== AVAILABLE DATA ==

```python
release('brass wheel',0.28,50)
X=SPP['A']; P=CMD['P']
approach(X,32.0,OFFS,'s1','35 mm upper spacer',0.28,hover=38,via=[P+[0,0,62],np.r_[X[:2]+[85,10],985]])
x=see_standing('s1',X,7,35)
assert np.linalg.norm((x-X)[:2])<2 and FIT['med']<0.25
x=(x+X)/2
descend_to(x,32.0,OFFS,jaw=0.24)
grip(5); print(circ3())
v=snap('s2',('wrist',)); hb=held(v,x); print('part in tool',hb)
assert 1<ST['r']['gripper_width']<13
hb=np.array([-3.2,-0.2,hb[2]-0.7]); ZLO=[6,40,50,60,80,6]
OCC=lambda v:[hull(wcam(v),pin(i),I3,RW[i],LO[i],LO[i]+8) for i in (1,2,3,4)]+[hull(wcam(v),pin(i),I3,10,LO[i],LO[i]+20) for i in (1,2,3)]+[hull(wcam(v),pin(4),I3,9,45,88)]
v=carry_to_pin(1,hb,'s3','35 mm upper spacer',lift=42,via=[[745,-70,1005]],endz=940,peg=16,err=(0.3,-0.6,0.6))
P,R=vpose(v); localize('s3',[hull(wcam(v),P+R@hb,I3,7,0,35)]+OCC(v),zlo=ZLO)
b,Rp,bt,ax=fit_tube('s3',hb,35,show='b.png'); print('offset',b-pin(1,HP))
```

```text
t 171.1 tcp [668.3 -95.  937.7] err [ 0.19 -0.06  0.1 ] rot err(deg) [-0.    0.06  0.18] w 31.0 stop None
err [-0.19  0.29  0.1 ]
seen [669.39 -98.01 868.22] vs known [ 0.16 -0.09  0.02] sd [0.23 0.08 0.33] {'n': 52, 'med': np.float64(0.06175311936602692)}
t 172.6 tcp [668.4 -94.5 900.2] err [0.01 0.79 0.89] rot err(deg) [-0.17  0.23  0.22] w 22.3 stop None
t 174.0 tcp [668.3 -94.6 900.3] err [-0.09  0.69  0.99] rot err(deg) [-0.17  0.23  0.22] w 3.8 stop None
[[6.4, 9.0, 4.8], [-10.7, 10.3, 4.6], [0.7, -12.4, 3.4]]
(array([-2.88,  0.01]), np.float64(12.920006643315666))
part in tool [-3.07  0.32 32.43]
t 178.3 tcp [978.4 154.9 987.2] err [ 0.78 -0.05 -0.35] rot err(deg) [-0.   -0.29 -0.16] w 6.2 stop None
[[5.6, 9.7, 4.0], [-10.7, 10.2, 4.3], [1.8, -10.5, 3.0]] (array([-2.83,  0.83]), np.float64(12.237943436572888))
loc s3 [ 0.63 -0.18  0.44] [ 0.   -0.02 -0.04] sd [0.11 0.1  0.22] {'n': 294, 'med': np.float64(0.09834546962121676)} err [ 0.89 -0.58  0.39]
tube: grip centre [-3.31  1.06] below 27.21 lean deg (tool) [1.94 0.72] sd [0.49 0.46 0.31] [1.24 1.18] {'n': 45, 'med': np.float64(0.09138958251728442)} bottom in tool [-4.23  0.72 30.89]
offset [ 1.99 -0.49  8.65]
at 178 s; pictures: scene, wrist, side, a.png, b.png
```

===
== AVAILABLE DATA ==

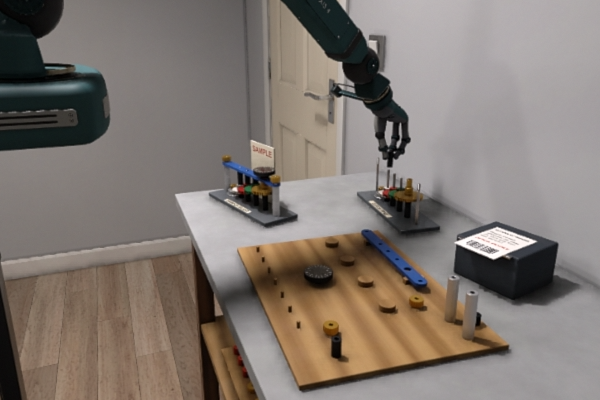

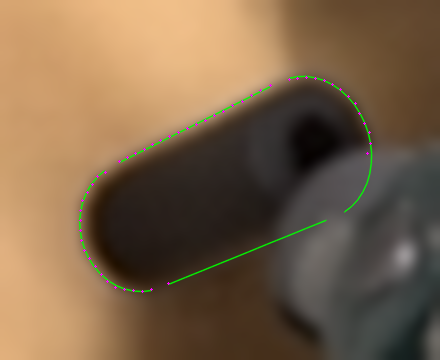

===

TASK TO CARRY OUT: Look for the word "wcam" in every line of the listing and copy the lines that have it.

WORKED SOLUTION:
OCC=lambda v:[hull(wcam(v),pin(i),I3,RW[i],LO[i],LO[i]+8) for i in (1,2,3,4)]+[hull(wcam(v),pin(i),I3,10,LO[i],LO[i]+20) for i in (1,2,3)]+[hull(wcam(v),pin(4),I3,9,45,88)]
P,R=vpose(v); localize('s3',[hull(wcam(v),P+R@hb,I3,7,0,35)]+OCC(v),zlo=ZLO)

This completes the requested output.